Elevated levels of fasting insulin release and insufficient glucose-stimulated insulin secretion (GSIS) are hallmarks of diabetes. Studies have established cross-talk between integrin signaling and insulin activity, but more details of how integrin-dependent signaling impacts the pathophysiology of diabetes are needed. Here, we dissected integrin-dependent signaling pathways involved in the regulation of insulin secretion in β-cells and studied their link to the still debated autocrine regulation of insulin secretion by insulin/insulin-like growth factor (IGF) 2–AKT signaling. We observed for the first time a cooperation between different AKT isoforms and focal adhesion kinase (FAK)–dependent adhesion signaling, which either controlled GSIS or prevented insulin secretion under fasting conditions. Indeed, β-cells form integrin-containing adhesions, which provide anchorage to the pancreatic extracellular matrix and are the origin of intracellular signaling via FAK and paxillin. Under low-glucose conditions, β-cells adopt a starved adhesion phenotype consisting of actin stress fibers and large peripheral focal adhesion. In contrast, glucose stimulation induces cell spreading, actin remodeling, and point-like adhesions that contain phospho-FAK and phosphopaxillin, located in small protrusions. Rat primary β-cells and mouse insulinomas showed an adhesion remodeling during GSIS resulting from autocrine insulin/IGF2 and AKT1 signaling.
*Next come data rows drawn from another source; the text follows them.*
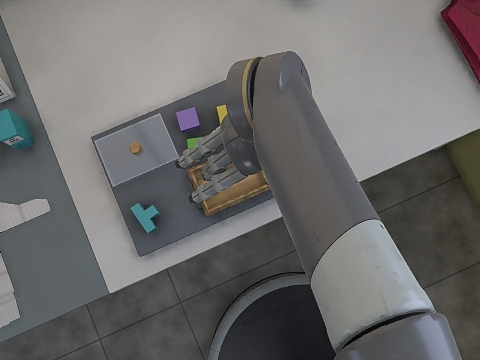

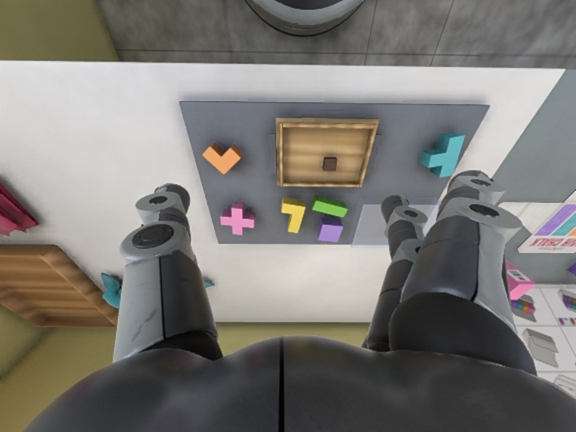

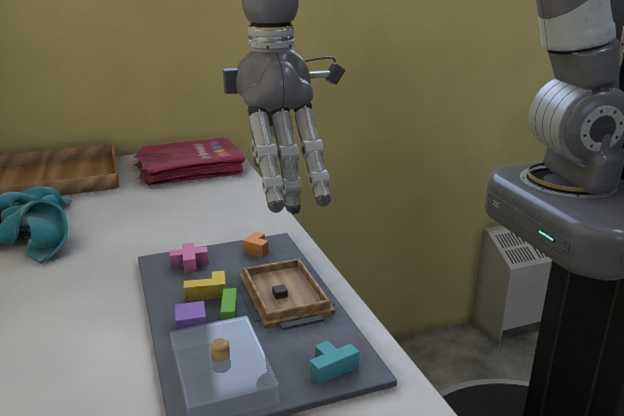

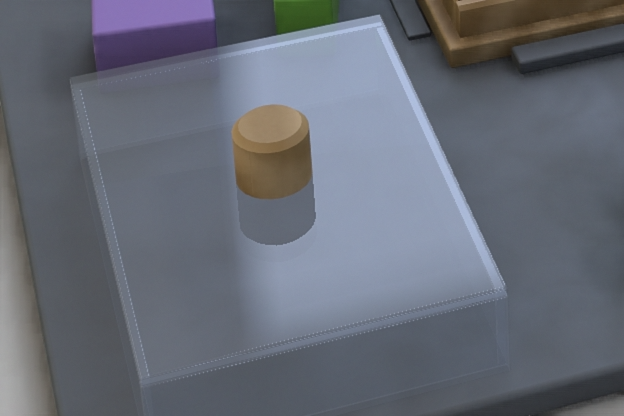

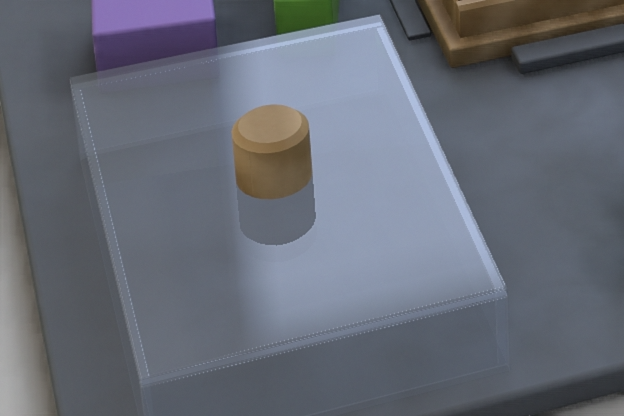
However, under starving conditions, the maintenance of stress fibers and the large adhesion phenotype required autocrine IGF2-IGF1 receptor signaling mediated by AKT2 and elevated FAK-kinase activity and ROCK-RhoA levels but low levels of paxillin phosphorylation. This starved adhesion phenotype prevented excessive insulin granule release to maintain low insulin secretion during fasting. Thus, deregulation of the IGF2 and adhesion-mediated signaling may explain dysfunctions observed in diabetes.

中文翻译：

---

整合素和自分泌 IGF2 途径控制 β 细胞中的空腹胰岛素分泌。


空腹胰岛素释放水平升高和葡萄糖刺激胰岛素分泌（GSIS）不足是糖尿病的标志。研究已经确定了整合素信号传导和胰岛素活性之间的相互作用，但需要更多关于整合素依赖性信号传导如何影响糖尿病病理生理学的细节。在这里，我们剖析了参与 β 细胞胰岛素分泌调节的整合素依赖性信号通路，并研究了它们与仍存在争议的胰岛素/胰岛素样生长因子 (IGF) 2-AKT 信号传导对胰岛素分泌的自分泌调节的联系。我们首次观察到不同 AKT 亚型和粘着斑激酶 (FAK) 依赖性粘附信号之间的合作，该信号在禁食条件下控制 GSIS 或阻止胰岛素分泌。事实上，β 细胞形成含有整合素的粘附，为胰腺细胞外基质提供锚定，并且是通过 FAK 和桩蛋白进行细胞内信号传导的起源。在低葡萄糖条件下，β细胞采用由肌动蛋白应力纤维和大的外周粘着斑组成的饥饿粘附表型。相反，葡萄糖刺激会诱导细胞扩散、肌动蛋白重塑以及位于小突起中的含有磷酸-FAK 和磷酸桩蛋白的点状粘附。大鼠原代 β 细胞和小鼠胰岛素瘤在 GSIS 期间表现出由自分泌胰岛素/IGF2 和 AKT1 信号传导导致的粘附重塑。然而，在饥饿条件下，应力纤维和大粘附表型的维持需要AKT2介导的自分泌IGF2-IGF1受体信号传导以及升高的FAK激酶活性和ROCK-RhoA水平，但桩蛋白磷酸化水平较低。 这种饥饿粘附表型可以防止胰岛素颗粒过度释放，从而在禁食期间维持较低的胰岛素分泌。因此，IGF2 和粘附介导的信号传导的失调可以解释糖尿病中观察到的功能障碍。